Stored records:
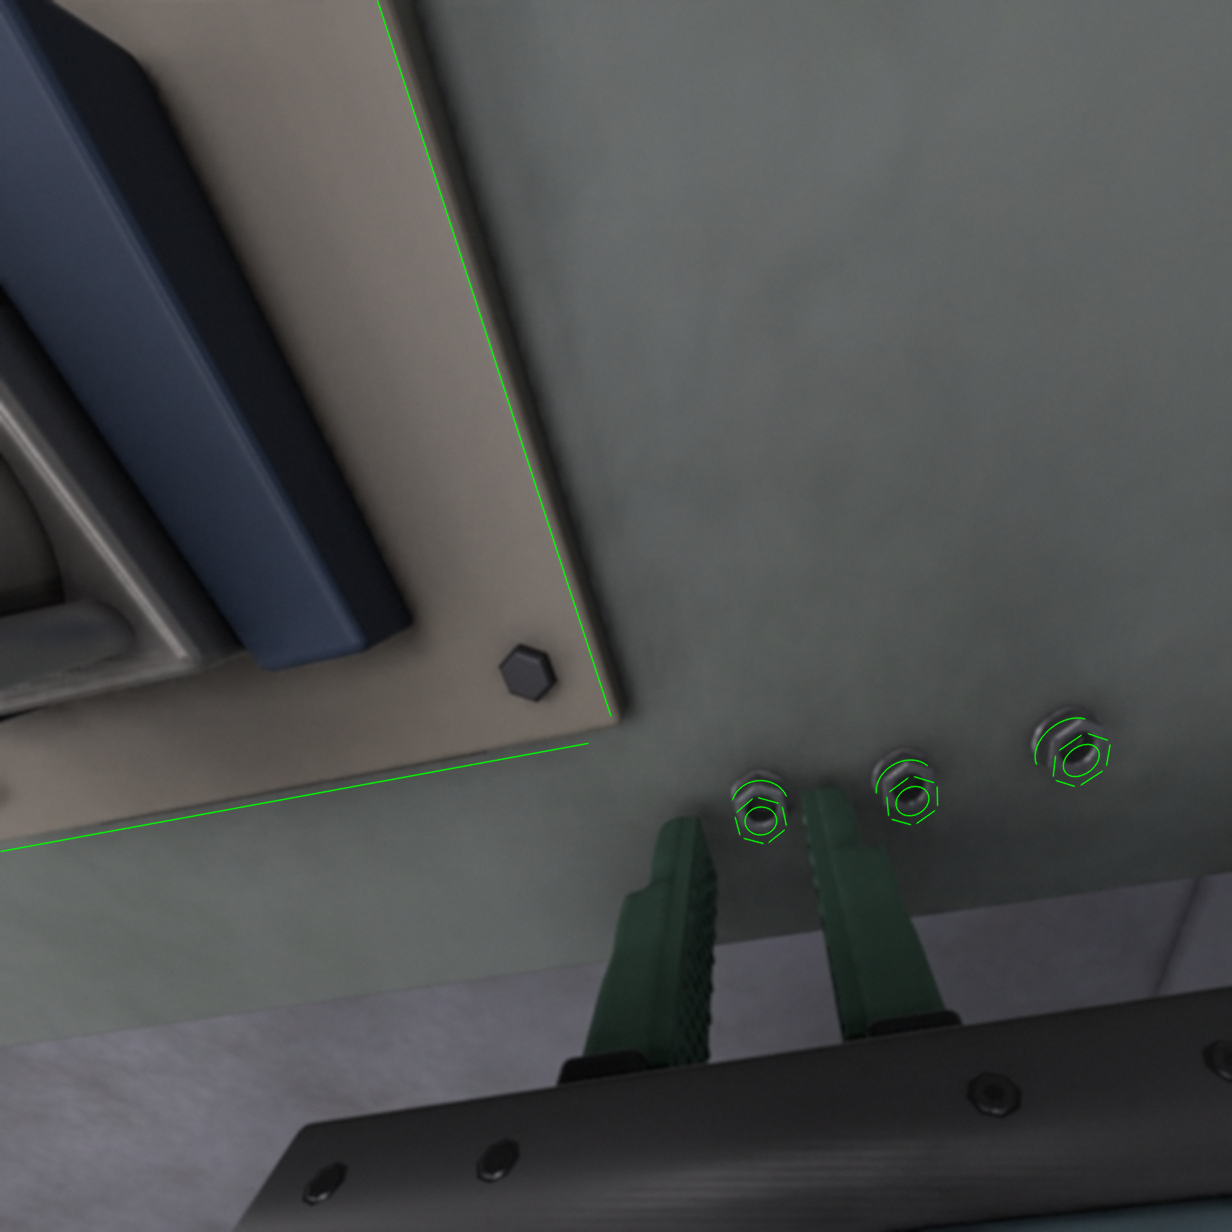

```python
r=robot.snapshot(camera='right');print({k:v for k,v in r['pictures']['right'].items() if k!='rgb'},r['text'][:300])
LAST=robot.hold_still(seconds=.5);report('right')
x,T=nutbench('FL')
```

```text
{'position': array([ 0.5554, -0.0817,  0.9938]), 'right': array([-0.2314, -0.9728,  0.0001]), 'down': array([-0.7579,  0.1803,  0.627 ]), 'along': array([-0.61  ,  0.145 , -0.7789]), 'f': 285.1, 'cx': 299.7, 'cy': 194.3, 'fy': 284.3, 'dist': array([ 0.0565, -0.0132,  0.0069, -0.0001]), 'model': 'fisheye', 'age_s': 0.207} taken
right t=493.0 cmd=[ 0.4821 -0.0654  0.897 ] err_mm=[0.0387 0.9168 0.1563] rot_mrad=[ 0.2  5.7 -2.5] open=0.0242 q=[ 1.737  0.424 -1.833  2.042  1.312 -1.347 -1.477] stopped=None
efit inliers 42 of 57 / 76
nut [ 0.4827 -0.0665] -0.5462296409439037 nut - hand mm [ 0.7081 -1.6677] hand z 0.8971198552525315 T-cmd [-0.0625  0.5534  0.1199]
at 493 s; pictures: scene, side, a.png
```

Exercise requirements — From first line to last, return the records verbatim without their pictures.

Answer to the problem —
```python
r=robot.snapshot(camera='right');print({k:v for k,v in r['pictures']['right'].items() if k!='rgb'},r['text'][:300])
LAST=robot.hold_still(seconds=.5);report('right')
x,T=nutbench('FL')
```

```text
{'position': array([ 0.5554, -0.0817,  0.9938]), 'right': array([-0.2314, -0.9728,  0.0001]), 'down': array([-0.7579,  0.1803,  0.627 ]), 'along': array([-0.61  ,  0.145 , -0.7789]), 'f': 285.1, 'cx': 299.7, 'cy': 194.3, 'fy': 284.3, 'dist': array([ 0.0565, -0.0132,  0.0069, -0.0001]), 'model': 'fisheye', 'age_s': 0.207} taken
right t=493.0 cmd=[ 0.4821 -0.0654  0.897 ] err_mm=[0.0387 0.9168 0.1563] rot_mrad=[ 0.2  5.7 -2.5] open=0.0242 q=[ 1.737  0.424 -1.833  2.042  1.312 -1.347 -1.477] stopped=None
efit inliers 42 of 57 / 76
nut [ 0.4827 -0.0665] -0.5462296409439037 nut - hand mm [ 0.7081 -1.6677] hand z 0.8971198552525315 T-cmd [-0.0625  0.5534  0.1199]
at 493 s; pictures: scene, side, a.png
```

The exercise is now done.